Wednesday, September 11, 2024

Anti-Boko faction in Central Committee initiates special congress process

With or without the participation of party president, a 12-member faction within the Botswana National Front Central Committee plans to hold an emergency meeting as soon as possible where the main agenda will be the convening of a special congress this year.

Through the planned congress, this faction hopes to unseat party president, Duma Boko, with whom it has a toxic relationship. The insistence on the special congress being held this year stems from the fact that in terms of the BNF constitution, no national congregations can be held in an election year. Botswana goes to the polls next year and the BNF will be contesting as part of an opposition collective, the Umbrella for Democratic Change, which is also led by Boko.
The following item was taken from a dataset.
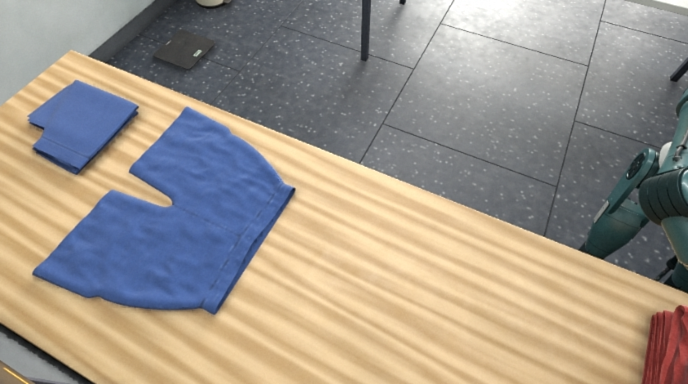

The 18-member central committee is divided into factions that separate Boko and his deputy president, Reverend Prince Dibeela. Boko is said to have the support of only four members (Moeti Mohwasa, the Secretary General; Justin Hunyepa, the Publicity Secretary; Tona Mooketsi, the Organising Secretary; and Kwenantle Gaseitsiwe, an additional member appointed by Boko himself). On the other hand, Dibeela has the support of 12 members while one lady member is said to be sitting on the fence.

This situation gives Dibeela’s faction the upper hand when it comes to contentious issues that have to be settled by voting. Boko’s faction is said to have been avoiding a central committee for a long time, knowing full well what the agenda and outcome will be. Dibeela’s now wants to go for broke by calling this meeting, secure in the knowledge that it can use its numerical strength to produce a result that suits it.

At one point, the idea of Dibeela’s faction resigning en masse to force a special congress was mooted but abandoned on the advice of a loosely-confederated brain trust outside the committee that reasoned that such scenario could give Boko’s faction an advantage. The party’s constitution says that when something like that happens, an elective congress should be held within 90 days. The brain trust’s advice was that Boko would fill the vacant posts with his own people and gain more leverage.

The biggest prize in this war is ejecting of the Botswana Movement for Democracy from UDC and replacing it with its offshoot, the Alliance for Progressives. BMD is seen as a deadweight and AP as a more viable partner. Even outside Dibeela’s faction, some BNF members fear that BMD may have a working relationship with the Directorate on Intelligence Services and in its present constitution, could be part of an operation to destabilise UDC.

Whatever advantage it may have, the Dibeela faction is itself taking a huge risk because there is no absolute guarantee that a special congress will produce a central committee it wants. Another group that is hellbent on toppling Boko is that of party veterans which, at press time, was to meet members of Dibeela’s faction in Mahalapye on Saturday.

Having long simmered behind closed doors, the tension between the two factions is boiling over into the open. One of the adverse results of such development will be the exposure of secrets that have remained out of public view for a long time. Questions are being asked and allegations being made about the money that the party raised for its 50th anniversary. Apparently no financial report was ever presented to the central committee as is customary. A deal to produce party-branded merchandise was reportedly nixed without the involvement of the central committee. The supplier was mysteriously replaced with one that the committee was not aware of that had been engaged by an employee at the party office in Gaborone.